Bollorisation patronale
Les digues ont visiblement sauté : il n'y a plus d'appel au barrage et l'essentiel du patronat, au nom de la défense de ses intérêts, se met à travailler avec le RN comme avec n'importe quel autre parti. En décembre 2023, Le Monde montrait que plusieurs députés RN reprenaient telles quelles les propositions d'amendements venant de lobbys économiques tels que ceux du bâtiment ou du tabac. Toujours dans le Financial Times, et toujours anonymement, un autre « leader » français affirme que les patrons veulent réorienter dans « le bon sens » le programme économique du RN, alors que « la gauche n'a pas l'intention d'abandonner sa ligne dure et son agenda anticapitaliste ».
Le patronat parierait donc sur une « mélonisation » du RN. Ce néologisme est utilisé pour rendre compte du fait que Giorgia Meloni, Première ministre d'extrême droite italienne, fait désormais l'unanimité dans les milieux d'affaires après avoir supprimé des mesures sociales et accepté de régulariser 300 000 migrants pour satisfaire les patrons italiens en manque de main d'œuvre. Les renoncements de Jordan Bardella sur l'abrogation de la réforme des retraites ou la suppression de la TVA sur les produits de première nécessité seraient les prémices d'un même mouvement.
Le 19 juin dernier, sur France 2, Jordan Bardella a d'ailleurs envoyé un message aux patrons : « J'ai compris que je devais rassurer les milieux économiques », a-t-il dit, précisant qu'il avait « besoin de tout le monde pour relever l'économie » et annonçant vouloir « déverrouiller toutes les contraintes qui pèsent sur la croissance ». De quoi s'aligner sur le discours patronal mainstream.

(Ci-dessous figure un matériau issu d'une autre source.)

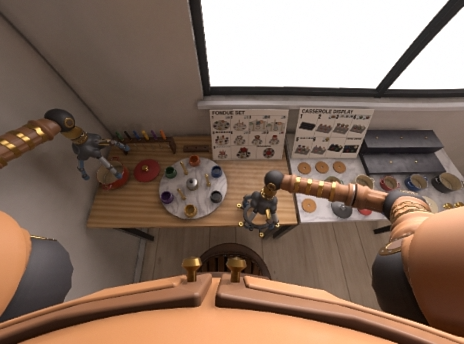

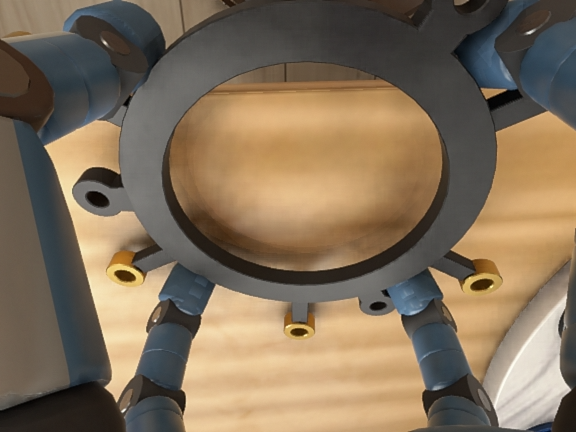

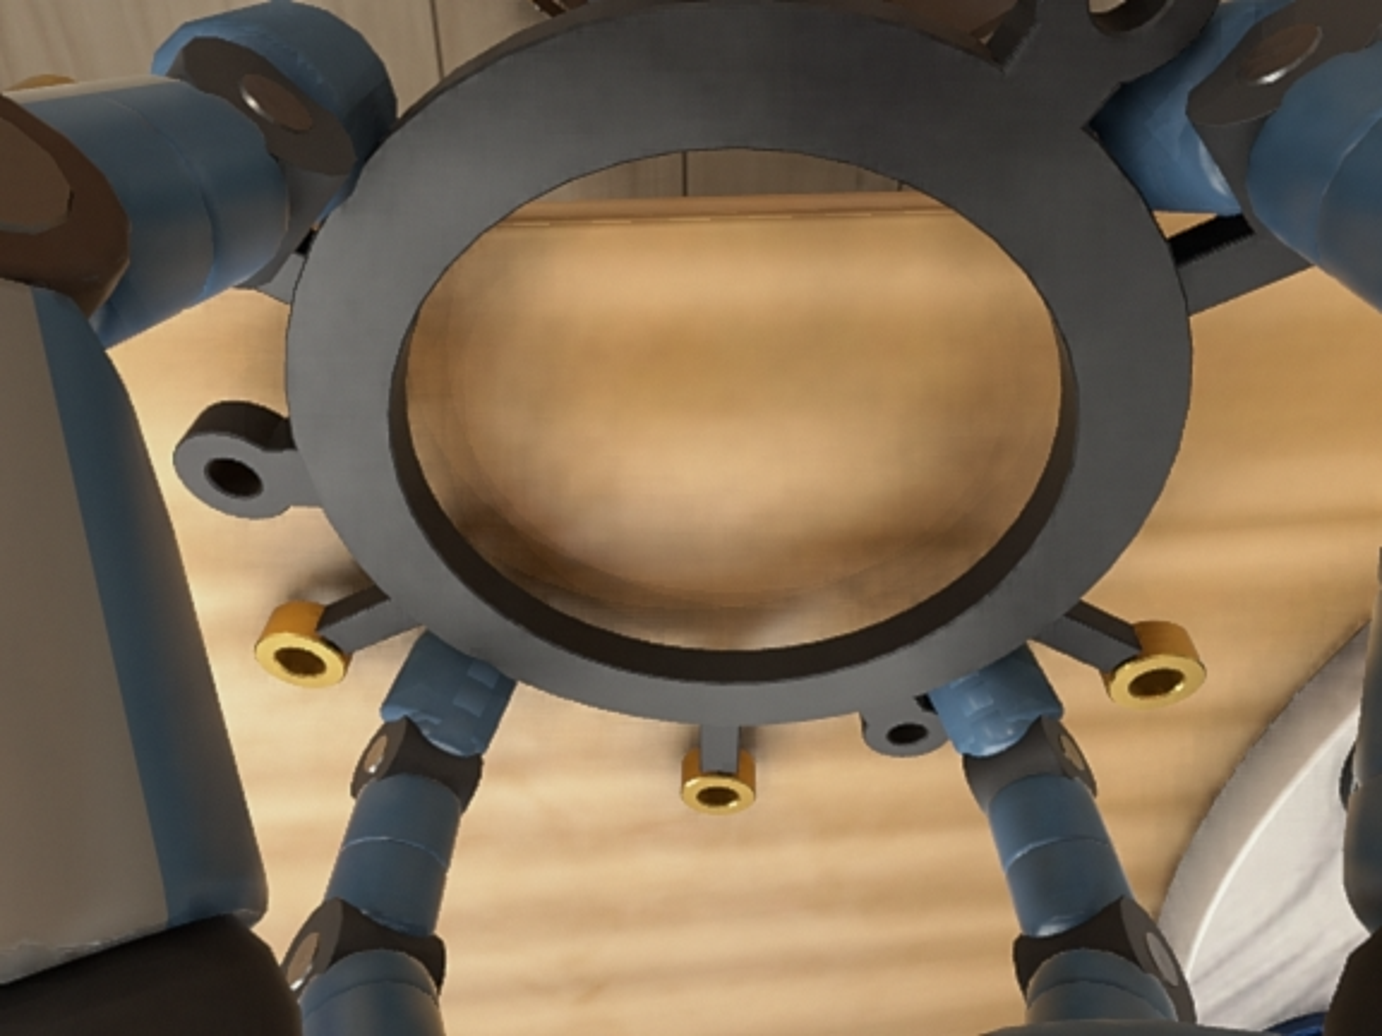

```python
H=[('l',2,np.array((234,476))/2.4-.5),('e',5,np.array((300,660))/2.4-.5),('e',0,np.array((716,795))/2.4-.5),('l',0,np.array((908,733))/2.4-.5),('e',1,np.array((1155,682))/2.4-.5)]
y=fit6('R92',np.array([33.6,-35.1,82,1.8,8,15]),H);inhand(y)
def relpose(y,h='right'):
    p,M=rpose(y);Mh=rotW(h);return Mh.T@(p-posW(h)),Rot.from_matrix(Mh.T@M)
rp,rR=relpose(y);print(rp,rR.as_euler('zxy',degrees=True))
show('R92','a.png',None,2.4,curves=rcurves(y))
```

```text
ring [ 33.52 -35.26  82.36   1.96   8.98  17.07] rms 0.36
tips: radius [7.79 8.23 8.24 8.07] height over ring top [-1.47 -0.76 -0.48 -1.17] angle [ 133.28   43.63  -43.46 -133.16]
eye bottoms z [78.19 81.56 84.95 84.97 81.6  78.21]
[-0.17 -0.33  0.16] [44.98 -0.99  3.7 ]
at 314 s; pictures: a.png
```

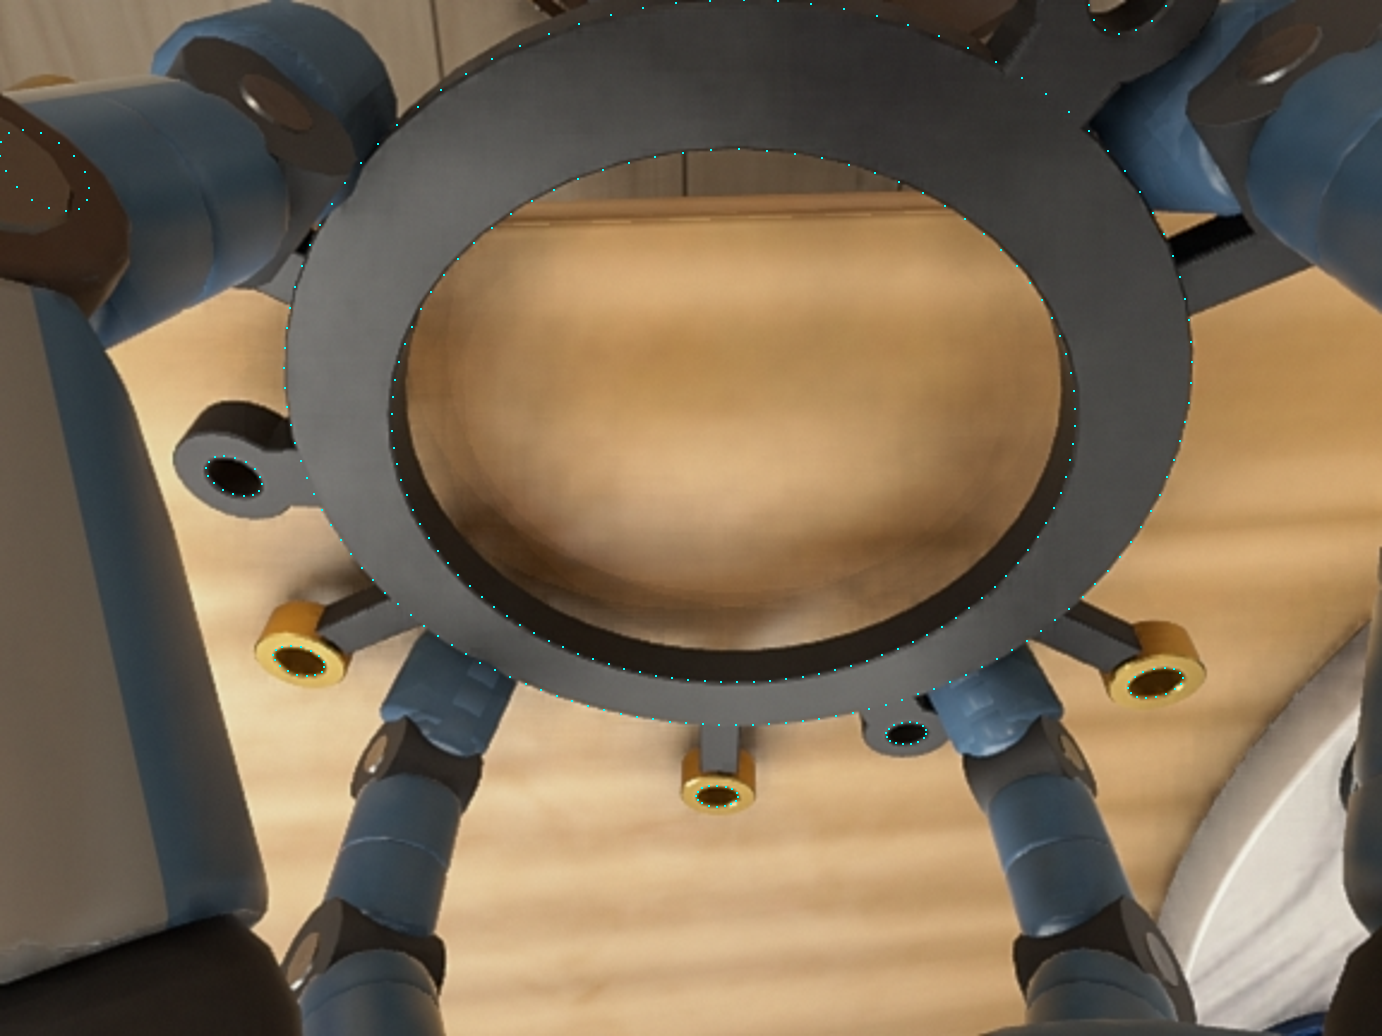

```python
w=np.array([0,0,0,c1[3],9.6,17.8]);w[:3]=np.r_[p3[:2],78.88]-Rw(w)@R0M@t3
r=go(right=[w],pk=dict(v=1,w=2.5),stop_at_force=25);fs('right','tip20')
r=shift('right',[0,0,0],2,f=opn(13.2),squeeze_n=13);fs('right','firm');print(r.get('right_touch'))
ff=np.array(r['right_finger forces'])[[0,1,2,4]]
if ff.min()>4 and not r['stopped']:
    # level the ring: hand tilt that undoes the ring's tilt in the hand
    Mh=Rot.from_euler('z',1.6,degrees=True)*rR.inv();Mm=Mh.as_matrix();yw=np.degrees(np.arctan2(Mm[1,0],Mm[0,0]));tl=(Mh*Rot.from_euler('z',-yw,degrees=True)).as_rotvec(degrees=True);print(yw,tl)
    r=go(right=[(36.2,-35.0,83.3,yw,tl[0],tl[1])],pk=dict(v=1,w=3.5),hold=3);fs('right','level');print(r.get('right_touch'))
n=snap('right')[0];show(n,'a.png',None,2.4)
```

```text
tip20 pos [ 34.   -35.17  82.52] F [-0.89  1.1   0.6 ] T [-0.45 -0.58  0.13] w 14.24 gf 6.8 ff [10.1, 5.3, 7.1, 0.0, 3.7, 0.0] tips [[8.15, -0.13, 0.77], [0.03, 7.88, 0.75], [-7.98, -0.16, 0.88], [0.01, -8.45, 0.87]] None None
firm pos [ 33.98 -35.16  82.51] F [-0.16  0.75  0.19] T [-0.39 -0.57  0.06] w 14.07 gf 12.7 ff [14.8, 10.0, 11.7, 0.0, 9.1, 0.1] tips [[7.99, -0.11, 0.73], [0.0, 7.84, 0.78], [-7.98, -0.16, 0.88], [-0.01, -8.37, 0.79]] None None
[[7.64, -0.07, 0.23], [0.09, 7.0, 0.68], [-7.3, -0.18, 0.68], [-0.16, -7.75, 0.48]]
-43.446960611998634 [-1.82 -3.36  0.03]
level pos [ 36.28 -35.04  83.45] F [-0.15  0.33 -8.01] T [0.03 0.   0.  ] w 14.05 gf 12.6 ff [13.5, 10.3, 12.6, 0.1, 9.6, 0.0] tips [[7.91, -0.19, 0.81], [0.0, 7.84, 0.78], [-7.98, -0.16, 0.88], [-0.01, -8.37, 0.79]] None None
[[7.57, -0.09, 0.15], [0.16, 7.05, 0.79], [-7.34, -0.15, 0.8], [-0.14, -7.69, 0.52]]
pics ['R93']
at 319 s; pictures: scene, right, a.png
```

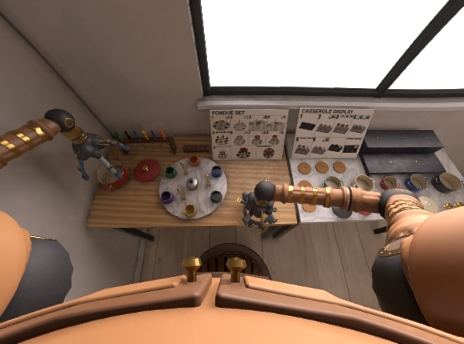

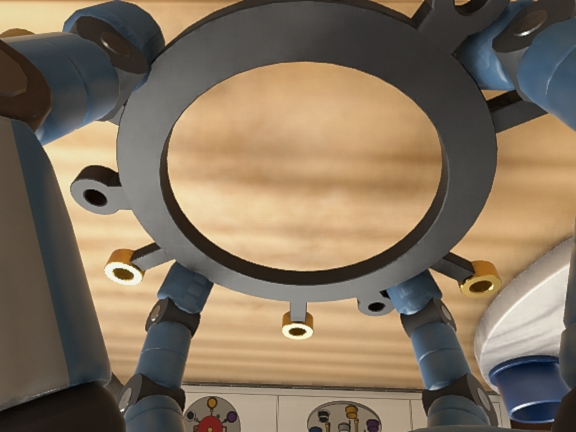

Une partie du patronat est déjà convaincue par le RN. Vincent Bolloré a déjà mis son groupe de presse au service de l'extrême-droite. Loik Le Floch-Prigent, ex-PDG d'Elf condamné par la justice et climatosceptique notoire, a conseillé Éric Zemmour. Une enquête du Monde a aussi révélé les connexions du milliardaire catholique Pierre-Édouard Stérin, fondateur de Smartbox, 102° fortune de France, ainsi que son bras droit François Durvye, directeur du fonds d'investissement Otium Capital, avec Marine Le Pen, Jordan Bardella et leur entourage. Mais Marine Le Pen rêve de débaucher plus large afin de parachever le processus de « dédiabolisation » et de « normalisation » du RN.
« Le RN n'affole plus personne », dit un petit patron aux Échos après le premier tour. Si, sur le terrain, certains patrons dépendant de travailleuses et travailleurs immigré·es s'interrogent, une étude d'opinion publiée fin juin estime que 27,5% des patrons placent le RN et ses alliés comme ceux qui « offrent le plus grand soutien aux entrepreneurs » [1]. À se demander si on assiste à une mélonisation du RN, ou bien une bollorisation du patronat.
Maxime Combes
Notes
[1] Étude de Legalstart réalisée les 20 et 21 juin 2024, sur 1207 chef·des d'entreprise interrogé·es, dont 85% d'entreprises de moins de dix salariés.